Progression Rate From Intermediate to Advanced Age-Related Macular Degeneration Is Correlated With the Number of Risk Alleles at the CFH Locus.

Invest Ophthalmol Vis Sci 2016 Nov;57(14):6107-6115

John P. Hussman Institute for Human Genomics, University of Miami Miller School of Medicine, Miami, Florida, United States.

Purpose: Progression rate of age-related macular degeneration (AMD) varies substantially, yet its association with genetic variation has not been widely examined.

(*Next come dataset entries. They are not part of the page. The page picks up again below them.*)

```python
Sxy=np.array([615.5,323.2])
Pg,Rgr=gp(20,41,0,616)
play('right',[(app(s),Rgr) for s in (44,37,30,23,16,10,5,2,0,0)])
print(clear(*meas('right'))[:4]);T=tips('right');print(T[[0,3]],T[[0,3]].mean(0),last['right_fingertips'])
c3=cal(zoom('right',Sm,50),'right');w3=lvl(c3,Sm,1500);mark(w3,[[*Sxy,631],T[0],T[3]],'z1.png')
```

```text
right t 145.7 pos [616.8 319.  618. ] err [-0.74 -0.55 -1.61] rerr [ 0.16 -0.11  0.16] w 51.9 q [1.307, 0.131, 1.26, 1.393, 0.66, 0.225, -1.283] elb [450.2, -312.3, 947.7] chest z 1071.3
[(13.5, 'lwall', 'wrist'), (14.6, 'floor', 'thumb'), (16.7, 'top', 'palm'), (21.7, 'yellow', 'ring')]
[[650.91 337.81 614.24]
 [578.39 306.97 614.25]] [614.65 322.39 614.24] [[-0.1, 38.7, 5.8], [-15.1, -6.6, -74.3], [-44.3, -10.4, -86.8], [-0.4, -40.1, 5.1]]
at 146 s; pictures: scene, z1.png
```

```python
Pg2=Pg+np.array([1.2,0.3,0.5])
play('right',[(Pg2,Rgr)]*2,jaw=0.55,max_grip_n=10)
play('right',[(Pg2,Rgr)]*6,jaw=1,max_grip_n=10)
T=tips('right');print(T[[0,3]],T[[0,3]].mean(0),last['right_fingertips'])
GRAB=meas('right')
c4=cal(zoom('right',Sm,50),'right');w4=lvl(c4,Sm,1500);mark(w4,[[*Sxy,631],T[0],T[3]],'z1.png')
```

Methods: We tested whether progression rate from intermediate AMD to geographic atrophy (GA) or choroidal neovascularization (CNV) was correlated with genotype at seven single nucleotide polymorphisms (SNPs) in the four genes most strongly associated with risk of advanced AMD. Cox proportional hazards survival models examined the association between progression time and SNP genotype while adjusting for age and sex and accounting for variable follow-up time, right censored data, and repeated measures (left and right eyes).

Results: Progression rate varied with the number of risk alleles at the CFH:rs10737680 but not the CFH:rs1061170 (Y402H) SNP; individuals with two risk alleles progressed faster than those with one allele (hazard ratio [HR] = 1.61, 95% confidence interval [CI] = 1.08-2.40, P < 0.02, n = 547 eyes), although this was not significant after Bonferroni correction. This signal was likely driven by an association at the correlated protective variant, CFH:rs6677604, which tags the CFHR1-3 deletion; individuals with at least one protective allele progressed more slowly. Considering GA and CNV separately showed that the effect of CFH:rs10737680 was stronger for progression to CNV.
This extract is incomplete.